We are 2 adults and one child in a big Victorian five bed (plus pets). Yes, it costs more to heat and maintain but:

  • we have a home office each and can shut the door on work every night. This my favourite reason and we didn't know the extra space would be needed when we bought
  • lockdown was way easier with a big garden and space
  • we can host family events and have people to stay so lots of happy memories
  • weirdly, it stays cleaner probably because you're spreading the dust out over a larger space. Our front room is always ready for guests
  • our only child has space for friends to play and hangout inside and out so they are always around
  • at some point we'll downsize but for
ReformMyArse · 20/09/2024 06:06

Go for it. It’s a 4 bed, not Saltburn!

K10f1 · 20/09/2024 09:21

I owned a 4 bedroom house when it was me and the dog. Now I own a three bedroom house with 2 kids (and the dog) because I moved to a more expensive area. Things change. I loved my big house though.
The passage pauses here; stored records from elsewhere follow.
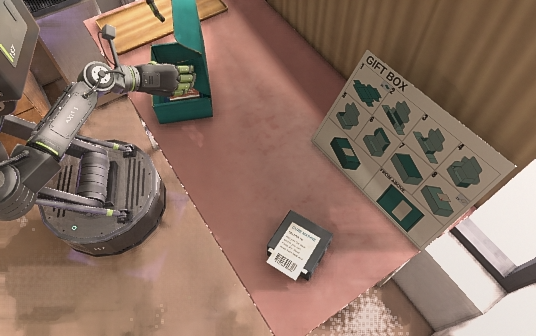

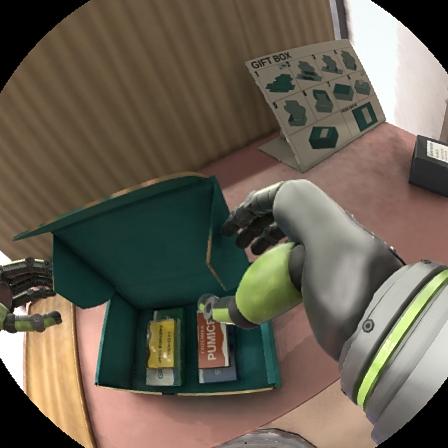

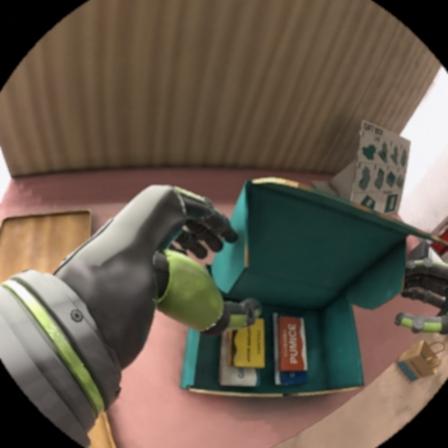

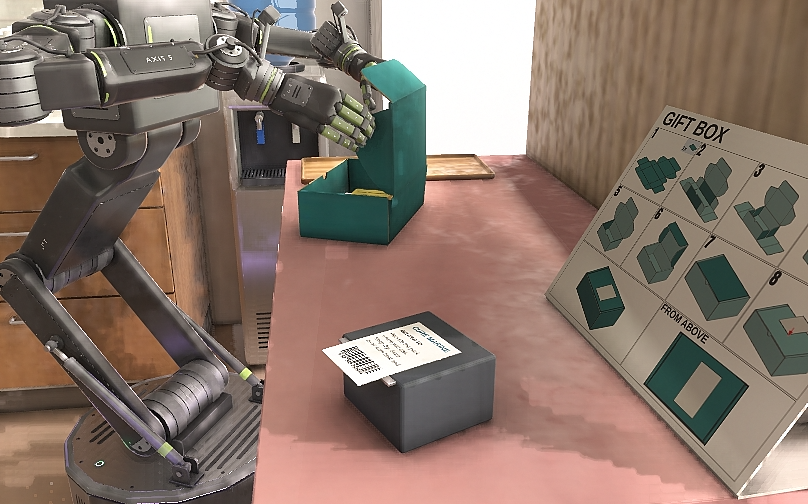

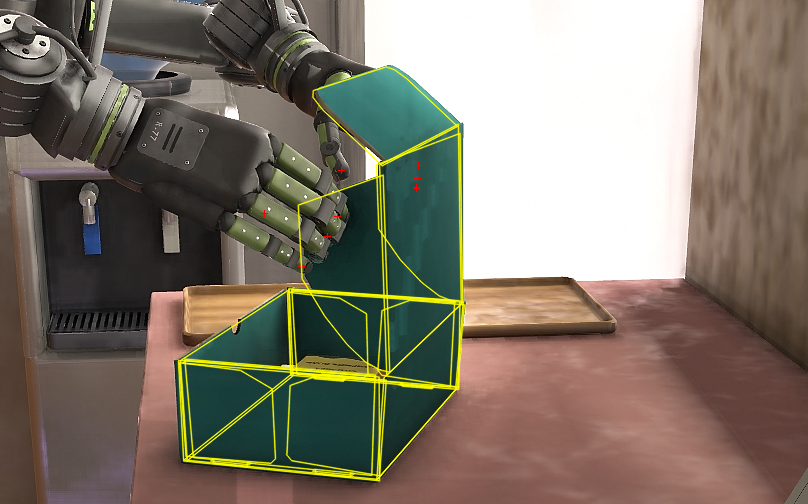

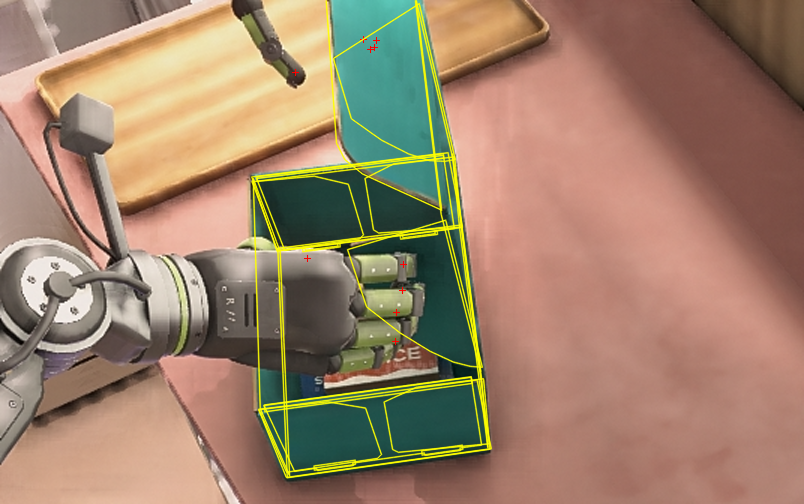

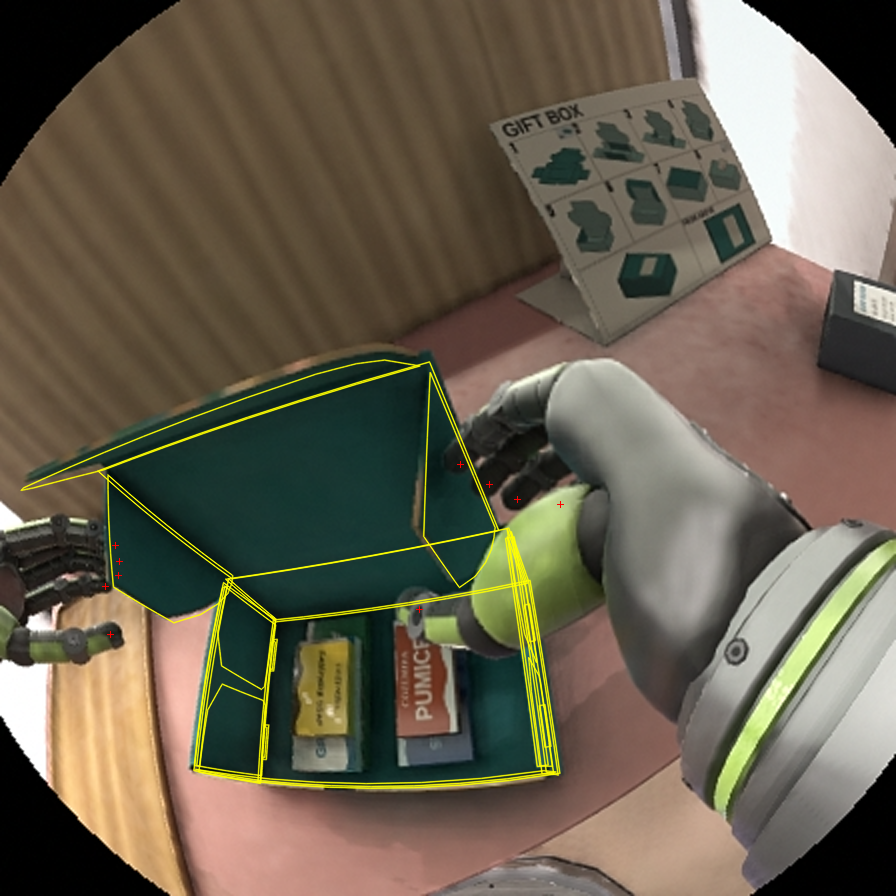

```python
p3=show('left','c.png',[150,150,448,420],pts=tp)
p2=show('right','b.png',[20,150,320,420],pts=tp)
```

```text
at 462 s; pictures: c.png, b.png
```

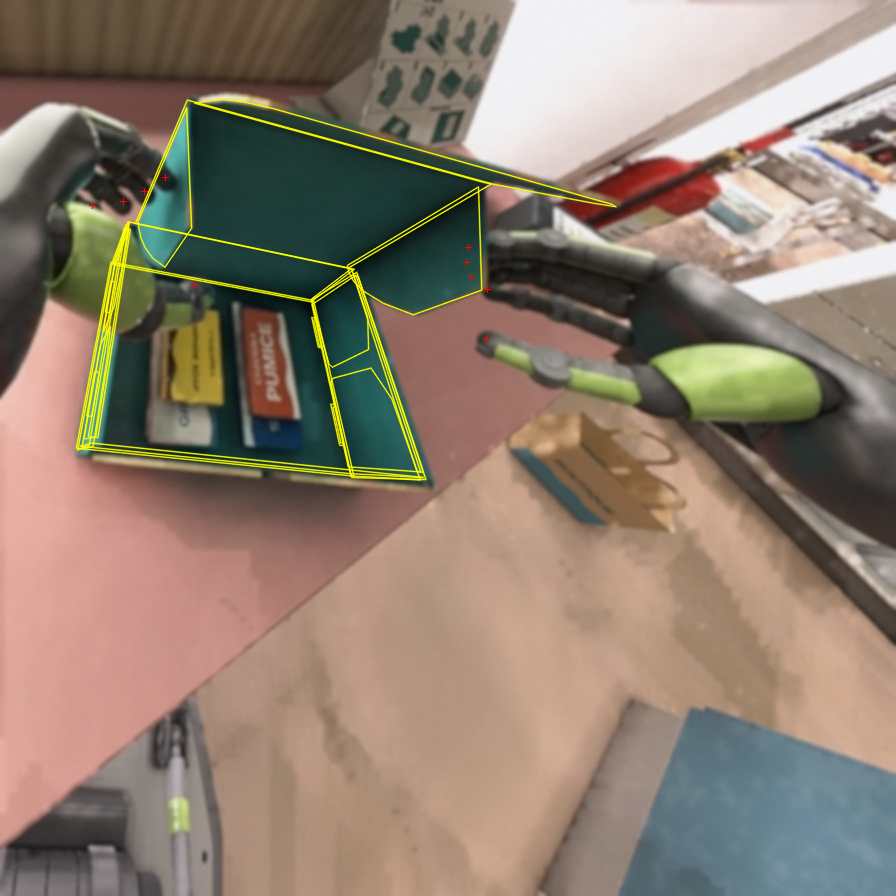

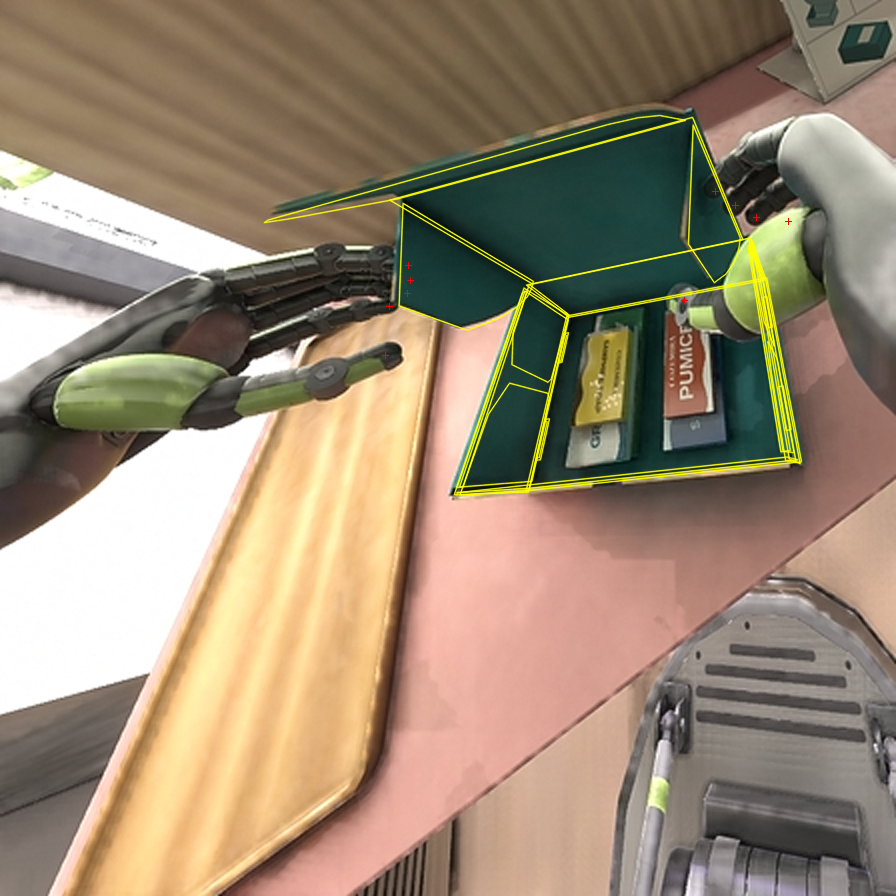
I had an office, and a spare room, and a room for hobbies. It was more space than I needed upstairs but I wanted the living space and it came with the bedrooms.

mushpush · 20/09/2024 11:55

Oh 100% go for the house!

There's two of us (but DH travels so much for work it's basically just me). 5 bed house with all the associated space! We love it. No reason for us to live somewhere smaller (which would end up so cluttered with all our belongings) when we can afford a larger space 😊

Heating in the winter is more expensive, but that's far outweighed by the benefits of having so much space and being able to decorate / use the space as we wish to (which we wouldn't be able to do in a much smaller house).